Cronaca

Firenze sotto le Alpi: lo scatto da record che attraversa 339 chilometri

La fotografia è stata realizzata da Daniele Celestini dal Monte Secchieta, circa mezz’ora dopo il tramonto del 2 luglio. In primo piano la città di Firenze, all’orizzonte le Alpi Marittime e Liguri

Il profilo della cupola di Santa Maria del Fiore e la torre di Palazzo Vecchio, poi le colline della Toscana, il Mar Ligure e, quasi impercettibili sull’orizzonte, alcune delle principali vette delle Alpi Marittime e Liguri. Sono tutti racchiusi in un’unica fotografia scattata la sera del 2 luglio 2026 da Daniele Celestini, fotografo amatoriale toscano.

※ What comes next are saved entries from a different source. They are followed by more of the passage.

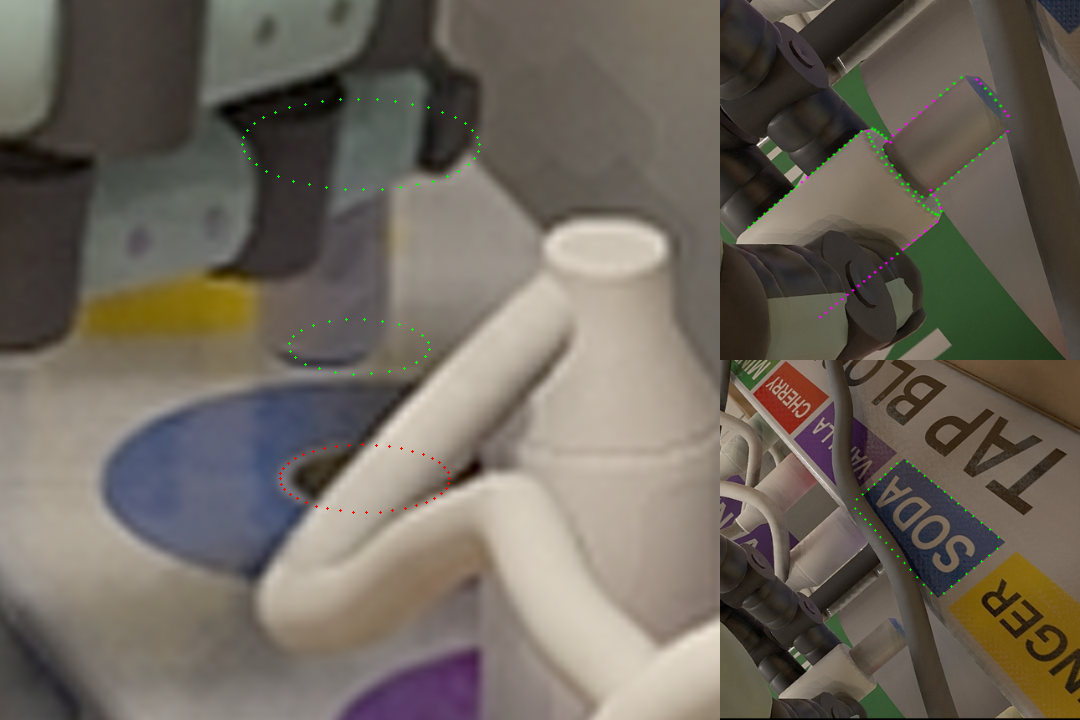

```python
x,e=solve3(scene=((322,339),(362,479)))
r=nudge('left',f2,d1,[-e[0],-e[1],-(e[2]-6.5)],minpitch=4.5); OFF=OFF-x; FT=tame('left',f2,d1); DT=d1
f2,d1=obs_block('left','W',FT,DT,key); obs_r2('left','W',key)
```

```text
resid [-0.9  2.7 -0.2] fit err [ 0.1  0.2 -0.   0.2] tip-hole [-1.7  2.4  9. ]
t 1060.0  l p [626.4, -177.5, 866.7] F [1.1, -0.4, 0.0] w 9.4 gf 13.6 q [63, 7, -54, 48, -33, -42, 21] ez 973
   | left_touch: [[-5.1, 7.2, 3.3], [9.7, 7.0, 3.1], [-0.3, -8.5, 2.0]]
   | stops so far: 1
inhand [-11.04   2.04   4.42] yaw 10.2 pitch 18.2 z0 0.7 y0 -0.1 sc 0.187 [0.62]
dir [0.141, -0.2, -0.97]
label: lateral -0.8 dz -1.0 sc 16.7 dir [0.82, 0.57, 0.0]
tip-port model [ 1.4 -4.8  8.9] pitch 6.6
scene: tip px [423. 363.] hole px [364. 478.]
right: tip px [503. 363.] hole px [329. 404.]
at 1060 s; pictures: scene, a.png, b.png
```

Celestini ha realizzato la fotografia dal Monte Secchieta, sul crinale settentrionale del Pratomagno, approfittando della particolare limpidezza dell’atmosfera successiva al passaggio di una perturbazione. Il punto di ripresa si trovava a circa 1450 metri di quota, nei pressi della sommità del Secchieta.

Lo scatto è stato effettuato circa mezz’ora dopo il tramonto, utilizzando una Nikon D7200 e un teleobiettivo impostato sulla lunghezza focale di 250 millimetri. La compressione prospettica del teleobiettivo avvicina visivamente i diversi piani del paesaggio: davanti compaiono alcuni degli edifici più riconoscibili di Firenze, alle loro spalle le colline intorno a Signa e i Monti Pisani, quindi il profilo lontanissimo dell’arco alpino.

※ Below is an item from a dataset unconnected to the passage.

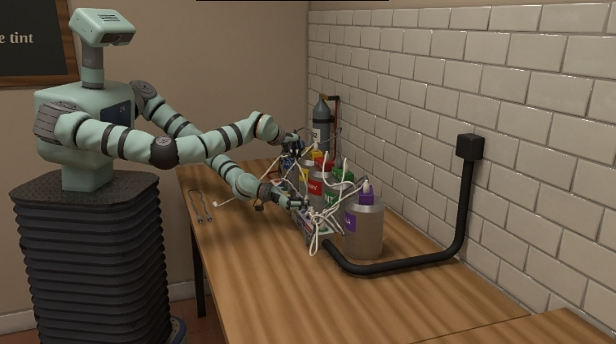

Secondo l’identificazione realizzata dall’autore sulla fotografia originale, tra le montagne visibili compaiono il Monte Mongioie, nelle Alpi Liguri, e il Monte Gélas, sul confine tra Italia e Francia. Il Mongioie raggiunge i 2630 metri e domina lo spartiacque tra le valli Tanaro, Ellero e Corsaglia, in provincia di Cuneo.

Il punto più distante riconosciuto nello scatto sarebbe proprio il Monte Gélas, cima di 3143 metri appartenente alle Alpi Marittime e situata lungo il confine franco-italiano. La montagna è la vetta più elevata del Parco nazionale del Mercantour e, sul versante italiano, ricade nel territorio del Parco naturale delle Alpi Marittime. La distanza in linea d’aria tra il luogo indicato da Celestini sul Monte Secchieta e le coordinate geografiche del Gélas è di circa 338,7 chilometri. Si tratta di una distanza eccezionale per un’osservazione terrestre, resa possibile dalla quota dei due punti e da condizioni atmosferiche particolarmente favorevoli.

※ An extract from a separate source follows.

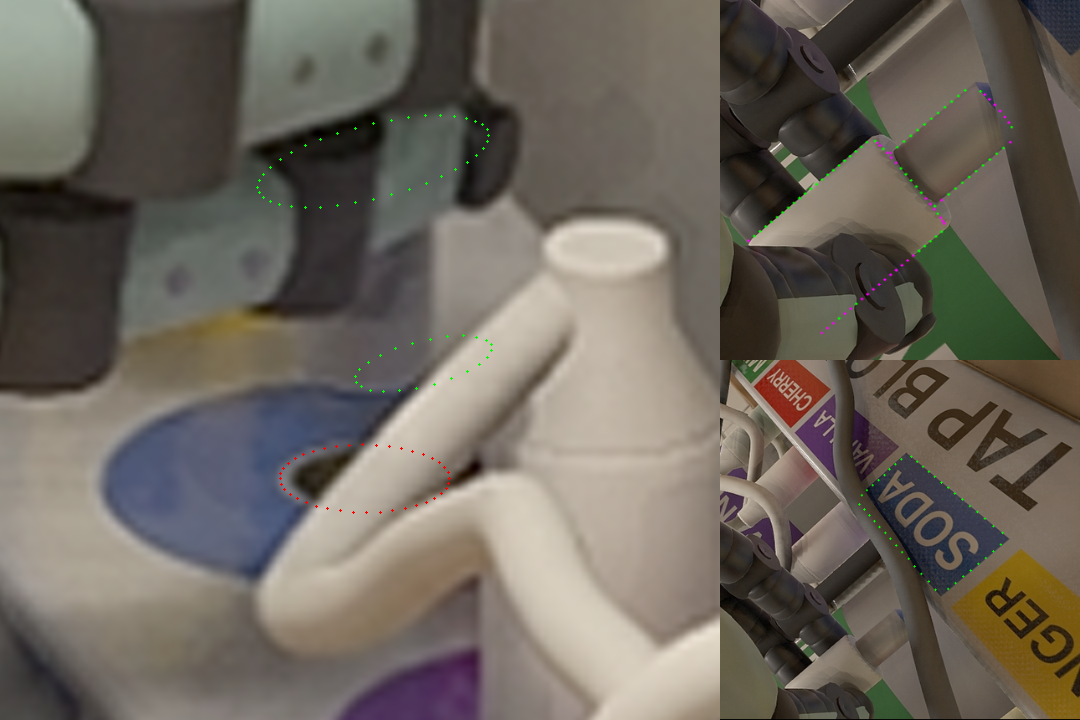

Nelle osservazioni prossime all’orizzonte, infatti, la rifrazione atmosferica può modificare leggermente il percorso della luce e la posizione apparente degli oggetti lontani. Gli studi sulle osservazioni estreme sottolineano come visibilità di questo genere richiedano una combinazione molto favorevole tra trasparenza dell’aria, diffusione della luce e rifrazione.

Per Celestini non è la prima fotografia oltre la soglia dei 300 chilometri. Il 24 aprile scorso, dalla Croce del Pratomagno, era già riuscito a documentare il profilo delle Alpi Marittime e della Corsica. Questa volta, però, la presenza di Firenze rende l’immagine ancora più suggestiva. In pochi centimetri convivono il patrimonio monumentale del capoluogo toscano, le forme morbide delle colline, il mare e le montagne poste tra il Piemonte e la Francia. Una sovrapposizione di paesaggi che normalmente percepiamo come lontanissimi e separati, ma che per pochi istanti, grazie alla luce e alla limpidezza dell’aria, sono entrati nello stesso obiettivo.